Her ne kadar fesih bildirimi ile dava açıldığında tıbbi tanıtım temsilcisi olan ve bu nedenle sadece tanıtım görevi olan davacının IMS verileri üzerinde doğrudan yetkisi yok ise de, sonuçta davacı bu veriler üzerinden prim almakta ve performans değerlendirmesine tabi tutulmaktadır. Kısaca davacının bu sanal satış nedeni ile menfaat temin ettiği, davalının ise zarar gördüğü açıktır. Davacı hakkında kamu davasının açılmasına neden olacak kadar emare kabul edilmiştir. Davacının menfaat temin etmesi ve davalının zarar görmesi nedeni ile taraflar arasında güven ilişkisinin zedelendiği, iş ilişkisinin olumsuz etkilendiği, davalı işveren açısından en azından fesih tarihi itibari ile geçerli nedenlerin bulunduğu anlaşılmaktadır. Geçerli olan bu feshin daha ağır olan haklı neden niteliğinde olup olmadığı açılan kamu davasının veya davacı tarafından açılacak kıdem ve ihbar tazminatı davasının sonucunda ortaya çıkacaktır. Davalı işverenin iş sözleşmesini feshetmesi geçerli nedene dayandığından, davanın reddi yerine yazılı gerekçe ile kabulü hatalı olmuştur.

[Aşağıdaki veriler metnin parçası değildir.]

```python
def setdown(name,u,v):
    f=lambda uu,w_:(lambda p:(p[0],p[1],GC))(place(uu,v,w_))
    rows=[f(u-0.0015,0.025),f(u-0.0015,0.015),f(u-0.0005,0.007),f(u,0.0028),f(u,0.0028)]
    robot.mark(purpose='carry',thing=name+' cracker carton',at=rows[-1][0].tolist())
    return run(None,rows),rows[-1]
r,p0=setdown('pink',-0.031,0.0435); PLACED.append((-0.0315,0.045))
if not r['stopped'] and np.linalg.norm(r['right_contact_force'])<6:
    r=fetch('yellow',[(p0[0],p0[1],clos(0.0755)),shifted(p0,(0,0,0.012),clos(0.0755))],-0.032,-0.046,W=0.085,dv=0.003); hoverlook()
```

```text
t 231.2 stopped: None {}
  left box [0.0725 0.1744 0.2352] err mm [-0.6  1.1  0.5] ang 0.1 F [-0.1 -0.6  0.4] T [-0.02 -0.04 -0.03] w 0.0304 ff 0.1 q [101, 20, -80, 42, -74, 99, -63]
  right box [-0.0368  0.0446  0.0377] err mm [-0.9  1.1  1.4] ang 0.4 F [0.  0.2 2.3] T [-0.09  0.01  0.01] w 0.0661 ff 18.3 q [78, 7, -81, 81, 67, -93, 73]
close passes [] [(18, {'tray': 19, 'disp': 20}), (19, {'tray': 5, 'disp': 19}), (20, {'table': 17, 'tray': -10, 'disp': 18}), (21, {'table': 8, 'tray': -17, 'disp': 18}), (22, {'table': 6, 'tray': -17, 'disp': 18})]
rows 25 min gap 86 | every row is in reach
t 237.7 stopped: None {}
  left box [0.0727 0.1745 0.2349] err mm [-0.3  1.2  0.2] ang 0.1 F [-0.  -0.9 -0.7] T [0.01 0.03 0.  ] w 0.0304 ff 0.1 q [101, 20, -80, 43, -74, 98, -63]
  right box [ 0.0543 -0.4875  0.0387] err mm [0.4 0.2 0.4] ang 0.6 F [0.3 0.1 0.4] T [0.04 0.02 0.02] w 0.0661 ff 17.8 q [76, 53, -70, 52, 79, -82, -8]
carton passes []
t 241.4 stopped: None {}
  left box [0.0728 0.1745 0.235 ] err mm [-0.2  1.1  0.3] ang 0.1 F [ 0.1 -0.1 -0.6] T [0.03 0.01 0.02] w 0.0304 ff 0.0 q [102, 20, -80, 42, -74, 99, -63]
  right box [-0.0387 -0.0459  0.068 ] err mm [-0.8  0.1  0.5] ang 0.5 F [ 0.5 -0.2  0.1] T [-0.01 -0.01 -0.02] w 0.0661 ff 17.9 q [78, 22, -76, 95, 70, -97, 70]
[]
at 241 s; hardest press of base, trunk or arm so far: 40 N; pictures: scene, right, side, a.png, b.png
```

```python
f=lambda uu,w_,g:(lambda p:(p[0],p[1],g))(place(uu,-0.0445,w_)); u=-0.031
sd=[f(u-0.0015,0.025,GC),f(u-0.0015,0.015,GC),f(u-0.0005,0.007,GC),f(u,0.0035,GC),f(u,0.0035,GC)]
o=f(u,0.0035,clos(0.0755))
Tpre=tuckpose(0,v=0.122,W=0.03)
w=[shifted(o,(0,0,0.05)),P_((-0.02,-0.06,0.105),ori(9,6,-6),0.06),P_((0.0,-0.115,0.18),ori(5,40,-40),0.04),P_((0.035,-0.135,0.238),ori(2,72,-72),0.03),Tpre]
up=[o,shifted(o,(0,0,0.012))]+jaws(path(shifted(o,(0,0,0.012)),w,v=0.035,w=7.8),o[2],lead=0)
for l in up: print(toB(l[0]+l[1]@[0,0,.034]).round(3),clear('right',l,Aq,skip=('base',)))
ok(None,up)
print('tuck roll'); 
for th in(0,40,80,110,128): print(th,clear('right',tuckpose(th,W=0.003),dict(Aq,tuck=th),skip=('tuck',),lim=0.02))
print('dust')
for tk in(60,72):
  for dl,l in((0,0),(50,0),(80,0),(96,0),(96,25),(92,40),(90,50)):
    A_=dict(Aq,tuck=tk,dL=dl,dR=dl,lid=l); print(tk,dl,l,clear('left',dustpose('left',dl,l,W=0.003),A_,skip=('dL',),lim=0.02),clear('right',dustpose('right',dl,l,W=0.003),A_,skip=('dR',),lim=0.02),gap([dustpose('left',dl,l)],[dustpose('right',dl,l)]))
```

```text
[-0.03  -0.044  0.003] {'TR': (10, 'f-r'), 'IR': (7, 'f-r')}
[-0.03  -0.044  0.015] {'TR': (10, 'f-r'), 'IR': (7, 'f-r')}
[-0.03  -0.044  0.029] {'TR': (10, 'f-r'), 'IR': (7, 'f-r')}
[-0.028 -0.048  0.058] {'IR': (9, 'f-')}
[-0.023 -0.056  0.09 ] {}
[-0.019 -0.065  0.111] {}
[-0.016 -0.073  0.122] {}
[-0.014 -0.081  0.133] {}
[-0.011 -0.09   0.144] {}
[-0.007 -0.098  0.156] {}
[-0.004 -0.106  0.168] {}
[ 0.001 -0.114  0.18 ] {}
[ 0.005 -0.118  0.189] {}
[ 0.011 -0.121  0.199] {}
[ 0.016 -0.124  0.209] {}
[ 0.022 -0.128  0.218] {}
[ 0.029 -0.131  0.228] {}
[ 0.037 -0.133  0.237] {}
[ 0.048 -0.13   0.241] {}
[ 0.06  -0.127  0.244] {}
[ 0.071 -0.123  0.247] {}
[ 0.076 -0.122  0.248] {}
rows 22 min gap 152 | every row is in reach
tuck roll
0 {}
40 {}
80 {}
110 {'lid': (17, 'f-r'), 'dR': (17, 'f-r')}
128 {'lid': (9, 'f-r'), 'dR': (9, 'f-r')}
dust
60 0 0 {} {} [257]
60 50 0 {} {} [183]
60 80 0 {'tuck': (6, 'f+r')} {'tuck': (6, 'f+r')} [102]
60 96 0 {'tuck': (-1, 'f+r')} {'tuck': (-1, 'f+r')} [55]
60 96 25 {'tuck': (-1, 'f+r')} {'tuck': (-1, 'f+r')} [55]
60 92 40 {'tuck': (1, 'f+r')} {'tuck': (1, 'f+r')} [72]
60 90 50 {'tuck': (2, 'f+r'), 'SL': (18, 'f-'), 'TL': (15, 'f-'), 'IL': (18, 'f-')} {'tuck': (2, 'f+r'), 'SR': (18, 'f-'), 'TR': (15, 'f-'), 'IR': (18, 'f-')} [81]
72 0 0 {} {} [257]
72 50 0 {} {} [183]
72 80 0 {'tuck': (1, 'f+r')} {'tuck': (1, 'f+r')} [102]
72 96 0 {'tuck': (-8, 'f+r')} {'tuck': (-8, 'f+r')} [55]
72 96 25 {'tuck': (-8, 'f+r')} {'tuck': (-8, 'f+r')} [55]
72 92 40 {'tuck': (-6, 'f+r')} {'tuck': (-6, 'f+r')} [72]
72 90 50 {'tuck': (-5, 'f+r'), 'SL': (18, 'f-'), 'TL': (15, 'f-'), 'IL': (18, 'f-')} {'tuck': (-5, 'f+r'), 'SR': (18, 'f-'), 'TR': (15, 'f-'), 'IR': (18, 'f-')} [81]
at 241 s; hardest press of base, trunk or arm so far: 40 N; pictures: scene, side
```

4857 sayılı İş Yasasının 20/3. maddesi uyarınca Dairemizce aşağıdaki şekilde karar verilmiştir.
HÜKÜM: Yukarıda açıklanan gerekçe ile;
1-Mahkemenin kararının BOZULARAK ORTADAN KALDIRILMASINA,
2-Davanın REDDİNE,
3-Alınması gereken 27,70 TL harçtan peşin yatırılan 24.30 TL harcın mahsubu ile bakiye 3,40 TL harcın davacıdan alınarak Hazine’ye irat kaydına,
4-Davacının yaptığı yargılama giderinin üzerinde bırakılmasına, davalının yaptığı 56,25 TL yargılama giderinin davacıdan alınarak davalıya verilmesine,
5-Karar tarihinde yürürlükte bulunan AAÜT’ne göre 1.500,00 TL avukatlık ücretinin davacıdan alınarak davalıya verilmesine,
6-Artan gider ve delil avansının ilgilisine iadesine,
7-Peşin alınan temyiz harcının isteği halinde davalıya iadesine, 14/09/2015 tarihinde oybirliği ile KESİN olarak karar verildi.